The word gaṇa (/ˈɡʌnə/; Sanskrit: गण) in Sanskrit and Pali means "flock, troop, multitude, number, tribe, category, series, or class". It can also be used to refer to a "body of attendants" and can refer to "a company, any assemblage or association of men formed for the attainment of the same aims". The word "gana" can also refer to councils or assemblies convened to discuss matters of religion or other topics.

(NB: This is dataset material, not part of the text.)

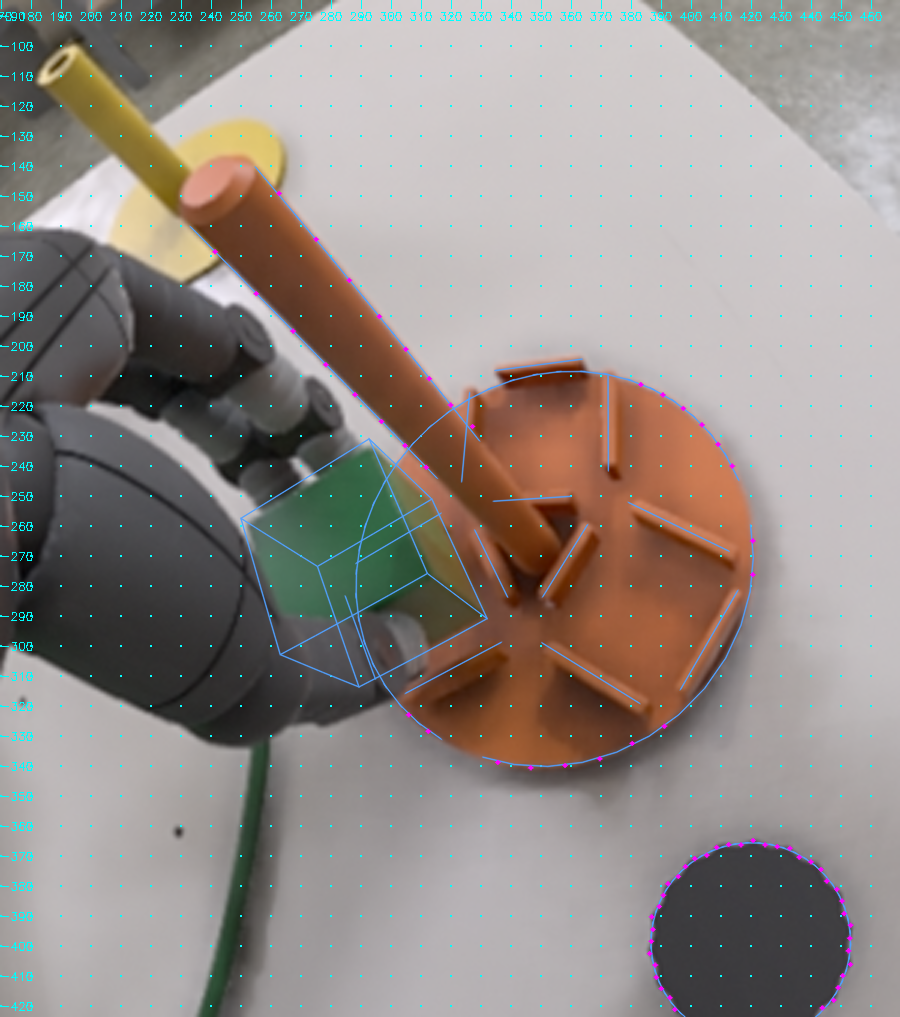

In Hinduism, the Gaṇas are attendants of Shiva and live on Mount Kailash. Ganesha was chosen as their leader by Shiva, hence Ganesha's title gaṇeśa or gaṇapati, "lord or leader of the ganas".[1]

Legends[edit]

Ganesha, the leader of the ganas, surrounded by them

There was once a competition between the Devas and Devis that on who should be the leader of the ganas. The objective was to circle once around the Earth and return to Devi Parvati. They traveled in quick pace on their Vahanas (Vehicle), including Ganesha. However, as he was heavy and was riding on a small mouse, his pace was remarkably slow which gave him a disadvantage in winning the race. During the race, when Ganesha wasn't far from the Parvati, Sage Narada came and inquired on his journey. The god became irritated as it is believed to be unlucky to encounter a Brahmin at the beginning of a voyage, even though the sage was divine. However, it is also seen as a bad omen when one asks where the traveler was heading when he or she was already on the way to their destination. Nonetheless, Narada soothed him and calmed wrath. Ganesha then explained his anger and his desire to accomplish the objective. The sage consoled to god that as he was a child, the world is equivalent to his mother; thus Ganesha's ability was to circle around Parvati and become the head of Ganas. Parvati soon saw Ganesha and inquired about his management of completing the race. The child told about his discussion with Sage Narada. Parvati became satisfied and claimed him to be the manager of the Ganas.[2][3][4]

See also[edit]

References[edit]

  1. ^ Dictionary of Hindu Lore and Legend (ISBN 0-500-51088-1) by Anna L. Dallapiccola
  2. ^ HS, Anusha (2020-04-06). Stories on Lord Ganesh Series - 20: From Various Sources of Ganesh Purana. Independently Published. ISBN 979-8-6343-9967-6.
  3. ^ Apte. p. 395.
  4. ^ Thapan. p. 20.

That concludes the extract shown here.